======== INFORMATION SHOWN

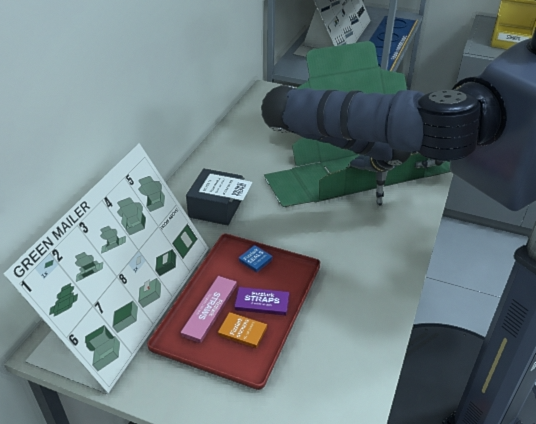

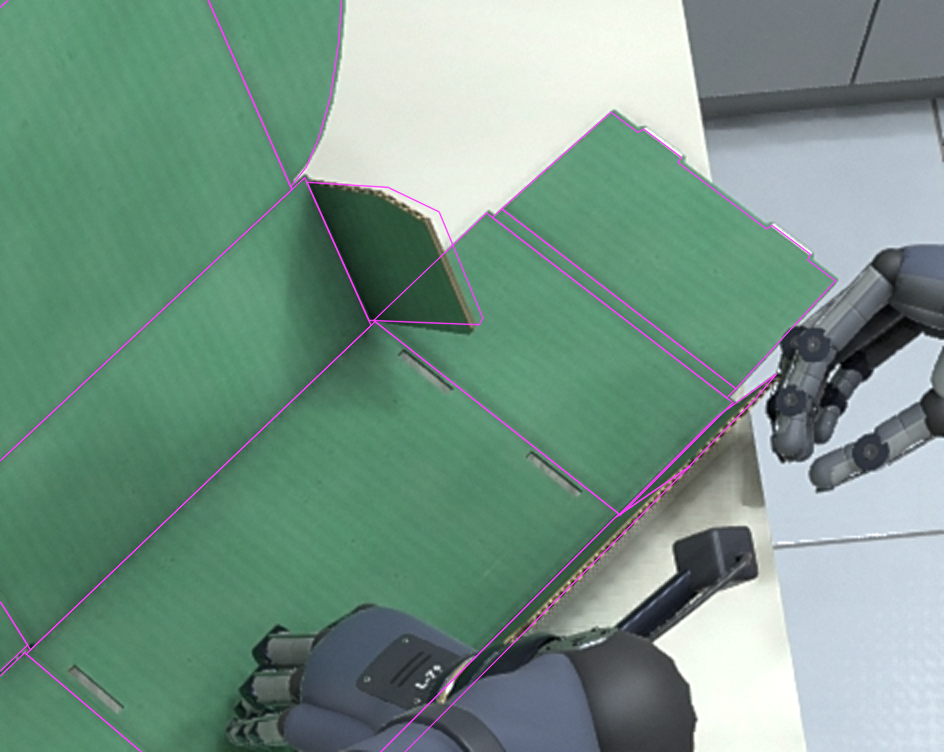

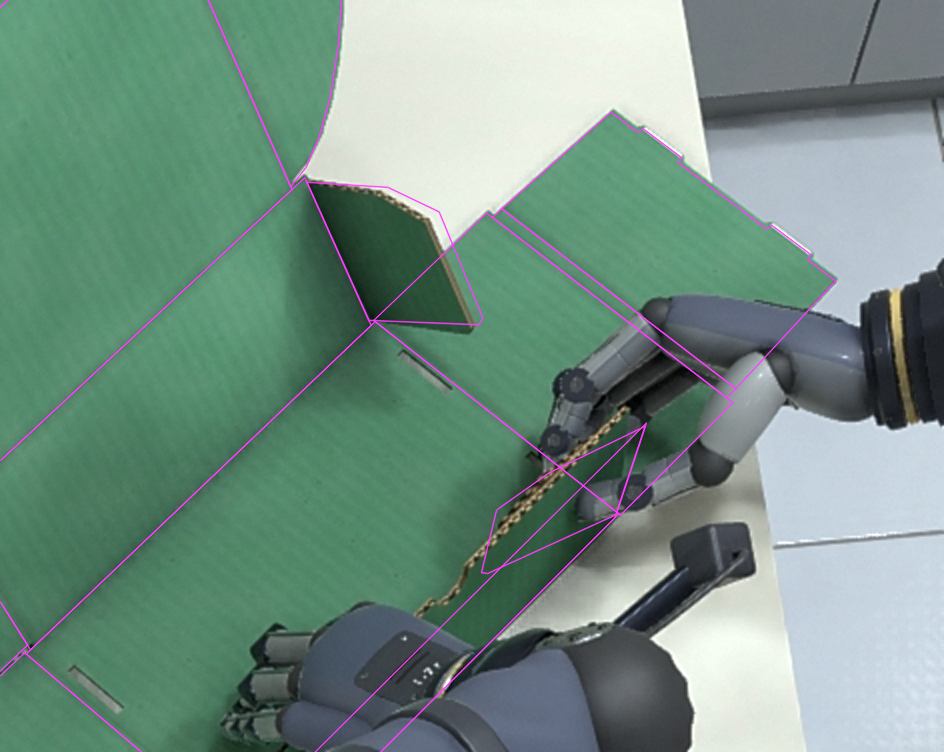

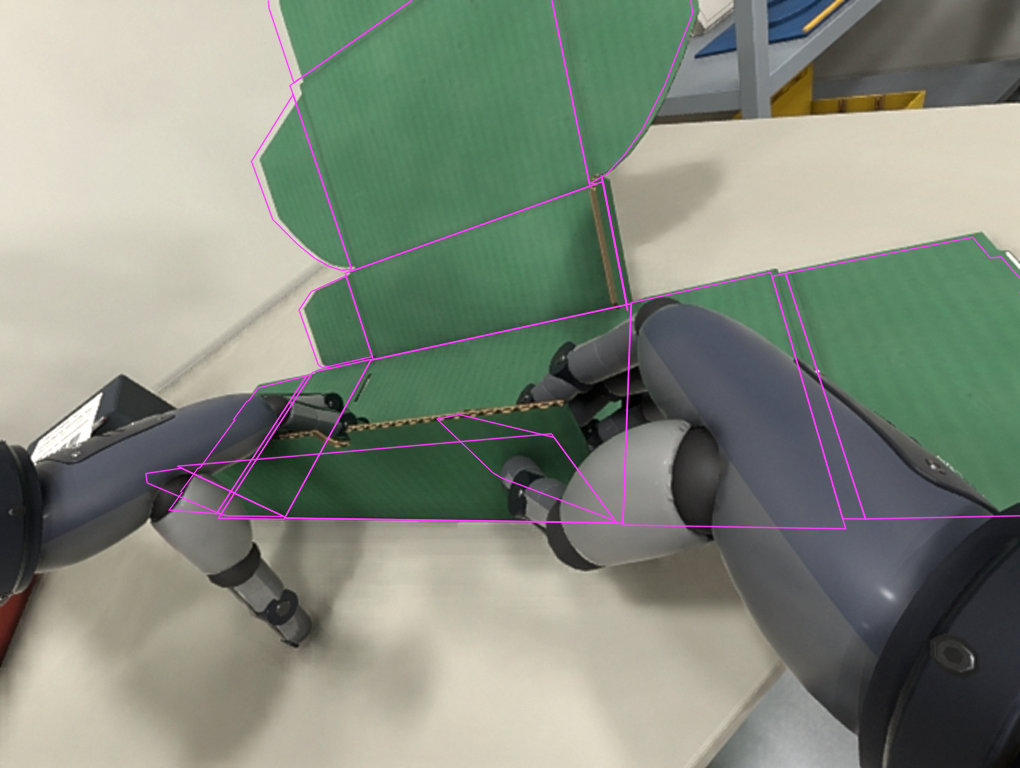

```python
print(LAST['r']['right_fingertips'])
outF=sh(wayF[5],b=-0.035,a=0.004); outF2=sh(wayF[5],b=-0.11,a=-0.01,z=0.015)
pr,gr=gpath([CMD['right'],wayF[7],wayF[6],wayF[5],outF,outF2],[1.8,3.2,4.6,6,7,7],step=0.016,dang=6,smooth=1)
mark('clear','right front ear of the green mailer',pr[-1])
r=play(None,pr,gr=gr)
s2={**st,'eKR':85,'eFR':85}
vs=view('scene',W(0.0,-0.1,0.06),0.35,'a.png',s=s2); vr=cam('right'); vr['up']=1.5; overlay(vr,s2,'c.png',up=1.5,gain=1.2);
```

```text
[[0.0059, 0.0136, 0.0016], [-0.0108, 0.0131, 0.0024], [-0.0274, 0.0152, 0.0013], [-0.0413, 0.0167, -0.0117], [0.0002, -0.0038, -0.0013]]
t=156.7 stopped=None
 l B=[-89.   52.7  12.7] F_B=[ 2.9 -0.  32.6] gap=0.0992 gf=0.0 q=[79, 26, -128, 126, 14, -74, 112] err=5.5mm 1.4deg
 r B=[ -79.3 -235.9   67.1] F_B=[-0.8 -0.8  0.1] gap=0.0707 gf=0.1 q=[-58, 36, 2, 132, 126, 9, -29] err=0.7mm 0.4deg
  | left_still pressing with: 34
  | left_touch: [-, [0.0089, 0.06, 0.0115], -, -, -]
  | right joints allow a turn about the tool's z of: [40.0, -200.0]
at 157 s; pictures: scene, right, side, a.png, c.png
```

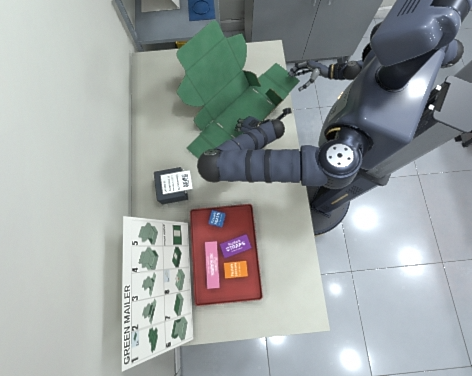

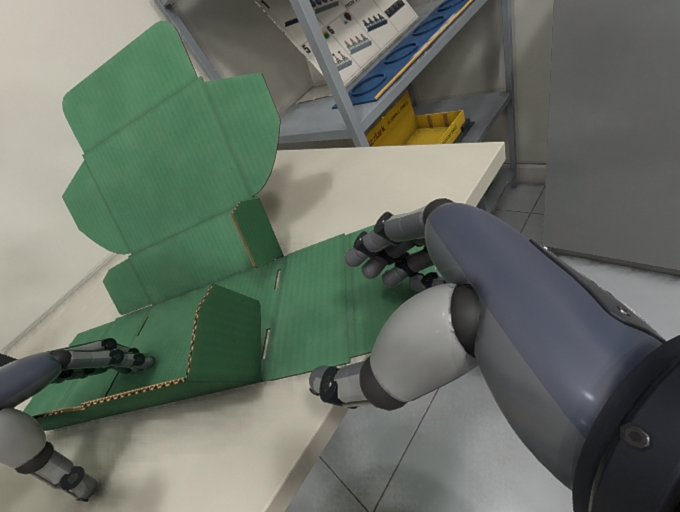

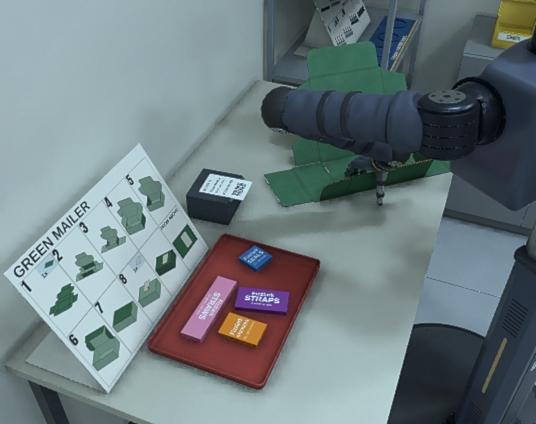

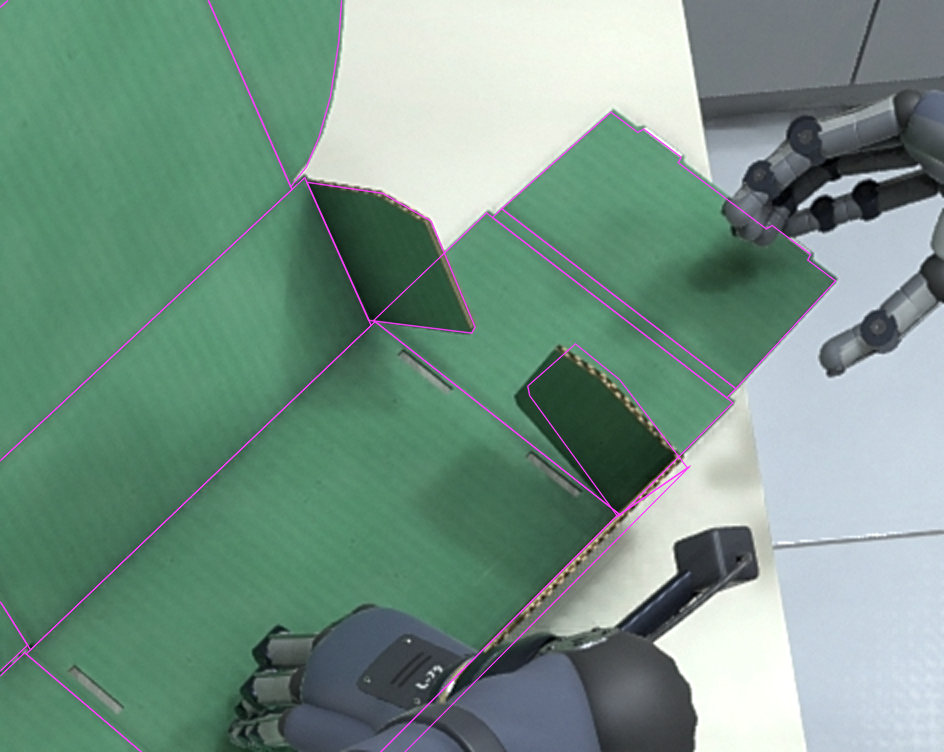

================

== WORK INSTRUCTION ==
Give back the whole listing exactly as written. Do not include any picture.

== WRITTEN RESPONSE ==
```python
print(LAST['r']['right_fingertips'])
outF=sh(wayF[5],b=-0.035,a=0.004); outF2=sh(wayF[5],b=-0.11,a=-0.01,z=0.015)
pr,gr=gpath([CMD['right'],wayF[7],wayF[6],wayF[5],outF,outF2],[1.8,3.2,4.6,6,7,7],step=0.016,dang=6,smooth=1)
mark('clear','right front ear of the green mailer',pr[-1])
r=play(None,pr,gr=gr)
s2={**st,'eKR':85,'eFR':85}
vs=view('scene',W(0.0,-0.1,0.06),0.35,'a.png',s=s2); vr=cam('right'); vr['up']=1.5; overlay(vr,s2,'c.png',up=1.5,gain=1.2);
```

```text
[[0.0059, 0.0136, 0.0016], [-0.0108, 0.0131, 0.0024], [-0.0274, 0.0152, 0.0013], [-0.0413, 0.0167, -0.0117], [0.0002, -0.0038, -0.0013]]
t=156.7 stopped=None
 l B=[-89.   52.7  12.7] F_B=[ 2.9 -0.  32.6] gap=0.0992 gf=0.0 q=[79, 26, -128, 126, 14, -74, 112] err=5.5mm 1.4deg
 r B=[ -79.3 -235.9   67.1] F_B=[-0.8 -0.8  0.1] gap=0.0707 gf=0.1 q=[-58, 36, 2, 132, 126, 9, -29] err=0.7mm 0.4deg
  | left_still pressing with: 34
  | left_touch: [-, [0.0089, 0.06, 0.0115], -, -, -]
  | right joints allow a turn about the tool's z of: [40.0, -200.0]
at 157 s; pictures: scene, right, side, a.png, c.png
```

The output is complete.